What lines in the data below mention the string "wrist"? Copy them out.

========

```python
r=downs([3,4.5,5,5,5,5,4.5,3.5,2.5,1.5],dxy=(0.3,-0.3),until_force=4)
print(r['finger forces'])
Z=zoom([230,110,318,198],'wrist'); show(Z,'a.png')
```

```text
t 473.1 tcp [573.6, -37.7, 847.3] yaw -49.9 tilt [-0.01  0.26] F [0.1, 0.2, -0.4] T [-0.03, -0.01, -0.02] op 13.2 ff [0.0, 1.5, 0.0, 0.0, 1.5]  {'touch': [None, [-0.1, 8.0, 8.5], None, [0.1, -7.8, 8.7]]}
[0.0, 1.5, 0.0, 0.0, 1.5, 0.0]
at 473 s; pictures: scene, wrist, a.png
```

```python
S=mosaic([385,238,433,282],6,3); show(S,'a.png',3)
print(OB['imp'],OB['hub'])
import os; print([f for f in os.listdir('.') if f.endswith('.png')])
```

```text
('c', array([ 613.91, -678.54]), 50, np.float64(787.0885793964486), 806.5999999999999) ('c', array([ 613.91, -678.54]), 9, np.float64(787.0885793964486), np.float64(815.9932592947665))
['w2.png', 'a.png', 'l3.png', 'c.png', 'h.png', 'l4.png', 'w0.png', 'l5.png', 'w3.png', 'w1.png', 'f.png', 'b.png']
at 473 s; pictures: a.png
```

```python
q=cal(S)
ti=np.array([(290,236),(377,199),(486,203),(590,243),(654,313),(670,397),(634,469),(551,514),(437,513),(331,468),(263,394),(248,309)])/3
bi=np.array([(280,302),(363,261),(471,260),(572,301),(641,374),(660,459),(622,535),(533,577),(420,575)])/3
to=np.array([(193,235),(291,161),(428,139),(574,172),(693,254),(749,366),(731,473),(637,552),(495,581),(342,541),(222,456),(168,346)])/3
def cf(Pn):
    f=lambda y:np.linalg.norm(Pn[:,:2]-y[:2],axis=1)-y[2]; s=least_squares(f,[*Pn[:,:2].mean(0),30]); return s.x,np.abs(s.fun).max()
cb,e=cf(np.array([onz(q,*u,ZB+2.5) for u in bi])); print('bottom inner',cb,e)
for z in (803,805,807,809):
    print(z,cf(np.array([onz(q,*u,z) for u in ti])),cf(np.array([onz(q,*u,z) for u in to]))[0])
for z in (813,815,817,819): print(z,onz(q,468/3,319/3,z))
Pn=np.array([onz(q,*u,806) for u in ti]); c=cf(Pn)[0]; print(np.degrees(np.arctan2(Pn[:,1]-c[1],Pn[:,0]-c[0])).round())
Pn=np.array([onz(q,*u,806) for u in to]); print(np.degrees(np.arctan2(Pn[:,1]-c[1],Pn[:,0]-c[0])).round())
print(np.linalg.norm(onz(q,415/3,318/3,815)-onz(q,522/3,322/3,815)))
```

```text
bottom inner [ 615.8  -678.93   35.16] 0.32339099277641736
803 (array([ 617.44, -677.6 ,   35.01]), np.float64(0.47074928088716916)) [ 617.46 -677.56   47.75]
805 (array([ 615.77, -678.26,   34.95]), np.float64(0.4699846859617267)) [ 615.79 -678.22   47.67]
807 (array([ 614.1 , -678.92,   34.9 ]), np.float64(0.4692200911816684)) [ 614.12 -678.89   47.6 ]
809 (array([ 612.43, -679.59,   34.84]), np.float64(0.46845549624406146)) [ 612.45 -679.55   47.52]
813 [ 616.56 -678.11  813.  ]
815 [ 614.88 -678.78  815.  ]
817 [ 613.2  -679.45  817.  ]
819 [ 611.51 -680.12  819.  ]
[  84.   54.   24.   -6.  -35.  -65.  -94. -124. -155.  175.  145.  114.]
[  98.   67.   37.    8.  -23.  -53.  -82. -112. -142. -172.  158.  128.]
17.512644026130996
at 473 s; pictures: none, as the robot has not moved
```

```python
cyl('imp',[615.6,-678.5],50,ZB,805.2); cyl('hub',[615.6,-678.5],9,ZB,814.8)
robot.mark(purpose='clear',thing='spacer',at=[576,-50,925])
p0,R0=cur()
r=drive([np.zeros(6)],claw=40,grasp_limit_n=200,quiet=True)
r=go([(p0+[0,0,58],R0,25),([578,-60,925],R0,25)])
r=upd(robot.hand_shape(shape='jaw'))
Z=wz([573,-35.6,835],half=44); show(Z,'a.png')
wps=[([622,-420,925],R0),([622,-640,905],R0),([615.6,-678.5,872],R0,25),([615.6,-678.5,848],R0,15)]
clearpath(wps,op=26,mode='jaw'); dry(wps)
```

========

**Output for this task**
Z=zoom([230,110,318,198],'wrist'); show(Z,'a.png')
at 473 s; pictures: scene, wrist, a.png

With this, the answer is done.